The database server will be used to manage ALL logins and usernames/passwords.

Installation

You need to install ALL of:

  • apt-get install apache2-mpm-prefork
    (Some of these email servers require PHP; PHP is crappy and requires mpm-prefork (the 'slow' version of Apache))
  • apt-get install mysql-client
    (should auto-install something like: mysql-common + mysql-client-5.5)
  • apt-get install mysql-server
    (should auto-install something like: mysql-server-5.5 + mysql-server-core-5.5)
  • apt-get install exim4
  • apt-get install exim4-base
  • apt-get install exim4-config
  • apt-get install exim4-daemon-heavy
    (there's an “exim4-mysql” that might be sufficient to replace this, but I gave up: there are way too many exim4 packages, and no help for installing the “correct” set, so … just pick this and get the lot!)
  • apt-get install dovecot-core
  • apt-get install dovecot-imapd
  • apt-get install dovecot-mysql
  • apt-get install roundcube
  • apt-get install roundcube-core
  • apt-get install roundcube-mysql

Setup: DNS

You need an “MX” record on your DNS server, and it needs to point to your main server where you’ll run your email, web, etc.

Setup: Web server

Roundcube sets up an over-the-top config: it creates an email server on every single website hosted on your server, and makes them all available at once.

Following the idea of http://www.cpierce.org/2012/04/roundcube-for-your-debian-squeeze-mail-server/, I used a much simpler, easier-to-maintain, and easier-to-secure setup.

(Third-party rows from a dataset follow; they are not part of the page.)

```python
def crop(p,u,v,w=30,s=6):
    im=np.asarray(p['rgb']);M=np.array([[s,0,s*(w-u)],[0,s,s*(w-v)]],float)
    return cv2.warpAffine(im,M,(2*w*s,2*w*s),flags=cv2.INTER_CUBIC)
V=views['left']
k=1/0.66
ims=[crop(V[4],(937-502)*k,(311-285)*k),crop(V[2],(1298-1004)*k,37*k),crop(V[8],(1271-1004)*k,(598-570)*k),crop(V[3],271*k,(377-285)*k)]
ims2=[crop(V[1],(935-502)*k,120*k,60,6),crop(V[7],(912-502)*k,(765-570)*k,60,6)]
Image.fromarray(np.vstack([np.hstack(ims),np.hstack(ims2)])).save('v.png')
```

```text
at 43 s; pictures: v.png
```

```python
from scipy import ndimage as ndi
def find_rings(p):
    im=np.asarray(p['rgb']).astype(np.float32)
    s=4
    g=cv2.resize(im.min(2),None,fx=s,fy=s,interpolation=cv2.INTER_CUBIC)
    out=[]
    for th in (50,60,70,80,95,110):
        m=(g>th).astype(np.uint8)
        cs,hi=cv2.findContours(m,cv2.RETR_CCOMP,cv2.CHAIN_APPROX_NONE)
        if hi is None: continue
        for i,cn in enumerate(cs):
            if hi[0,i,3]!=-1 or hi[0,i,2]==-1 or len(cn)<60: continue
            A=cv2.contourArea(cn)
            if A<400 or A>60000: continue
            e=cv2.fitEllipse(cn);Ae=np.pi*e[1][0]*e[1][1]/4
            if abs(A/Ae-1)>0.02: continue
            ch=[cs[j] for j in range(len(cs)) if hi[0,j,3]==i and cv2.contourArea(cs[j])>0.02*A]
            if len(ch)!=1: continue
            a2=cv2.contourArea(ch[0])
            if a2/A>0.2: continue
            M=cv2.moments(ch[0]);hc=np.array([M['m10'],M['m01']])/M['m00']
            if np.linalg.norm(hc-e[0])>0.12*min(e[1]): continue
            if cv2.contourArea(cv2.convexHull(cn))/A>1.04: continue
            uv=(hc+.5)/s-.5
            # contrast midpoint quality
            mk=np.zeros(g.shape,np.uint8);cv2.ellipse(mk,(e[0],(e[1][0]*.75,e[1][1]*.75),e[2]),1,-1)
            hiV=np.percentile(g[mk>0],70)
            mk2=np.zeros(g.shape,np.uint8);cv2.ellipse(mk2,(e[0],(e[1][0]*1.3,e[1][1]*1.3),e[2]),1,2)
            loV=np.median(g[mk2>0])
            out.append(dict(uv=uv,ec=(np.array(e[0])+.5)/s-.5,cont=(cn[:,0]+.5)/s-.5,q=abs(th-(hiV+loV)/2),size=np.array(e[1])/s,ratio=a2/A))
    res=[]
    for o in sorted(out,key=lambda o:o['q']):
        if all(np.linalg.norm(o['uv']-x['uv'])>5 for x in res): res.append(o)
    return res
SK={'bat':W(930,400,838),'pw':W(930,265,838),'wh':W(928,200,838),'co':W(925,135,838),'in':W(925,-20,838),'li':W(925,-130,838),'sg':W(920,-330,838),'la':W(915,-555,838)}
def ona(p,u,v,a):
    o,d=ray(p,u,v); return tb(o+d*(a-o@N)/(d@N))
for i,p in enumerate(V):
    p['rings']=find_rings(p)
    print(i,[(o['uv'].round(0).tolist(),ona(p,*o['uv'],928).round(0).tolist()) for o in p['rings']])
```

This is documented in the Debian package docs too.

Create a web address for your webmail

If you have multiple websites hosted on your server, you SHOULD have a separate file for each inside /etc/apache2/sites-available. e.g.:

  • /etc/apache2/sites-available/domain1.com
  • /etc/apache2/sites-available/other-domain.com
  • /etc/apache2/sites-available/my-friends-domain.org

For each domain that you want to give webmail to, edit the file and ADD the following:

<VirtualHost *:80>
  ServerName webmail.[the domain name]
  DocumentRoot /var/lib/roundcube
</VirtualHost>

Note: replace “[the domain name]” with the domain name, e.g. “domain1.com”

Setup: create databases

Create your databases. From the command-line, you can do something like:

mysql -u root -p

…or use your preferred softare (e.g. phpMyAdmin).

Create the database

CREATE DATABASE email_accounts;

Create the tables for email-accounts and config

USE email_accounts;
 
CREATE TABLE mailboxes (
    id INT(10) NOT NULL AUTO_INCREMENT PRIMARY KEY,
    domain_id INT(10) NOT NULL,
    local_part VARCHAR(250) NOT NULL,
    password VARCHAR(100) NULL,
    description VARCHAR(250) NULL,
    active TINYINT(1) NOT NULL DEFAULT 0,
    created TIMESTAMP NOT NULL DEFAULT NOW(),
    modified TIMESTAMP NULL
);
CREATE TABLE aliases (
    id INT(10) NOT NULL AUTO_INCREMENT PRIMARY KEY,
    domain_id INT(10) NOT NULL,
    local_part VARCHAR(250) NOT NULL,
    goto VARCHAR(250) NOT NULL,
    description VARCHAR(250) NULL,
    active TINYINT(1) NOT NULL DEFAULT 0,
    created TIMESTAMP NOT NULL DEFAULT NOW(),
    modified TIMESTAMP NULL
);
CREATE TABLE vacations (
    id INT(10) NOT NULL AUTO_INCREMENT PRIMARY KEY,
    mailbox_id INT(10) NOT NULL,
    subject VARCHAR(250) NOT NULL,
    body TEXT NOT NULL,
    description VARCHAR(250) NULL,
    active TINYINT(1) NOT NULL DEFAULT 0,
    created TIMESTAMP NOT NULL DEFAULT NOW(),
    modified TIMESTAMP NULL
);
 
CREATE TABLE domains (
    id INT(10) NOT NULL AUTO_INCREMENT PRIMARY KEY,
    fqdn VARCHAR(250) NOT NULL,
    type ENUM('local','relay') NOT NULL DEFAULT 'local',
    description VARCHAR(250) NULL,
    active TINYINT(1) NOT NULL DEFAULT 0,
    created TIMESTAMP NOT NULL DEFAULT NOW(),
    modified TIMESTAMP NULL
);

Create a database-account to access the database

grant ALL on email_accounts.* to 'email'@'localhost' identified by 'password';
flush privileges;

Note: that is not an email address, it’s a MySQL user account. Note: this account will ONLY be accessible by our software running on the server; you cannot access this account remotely (over the internet).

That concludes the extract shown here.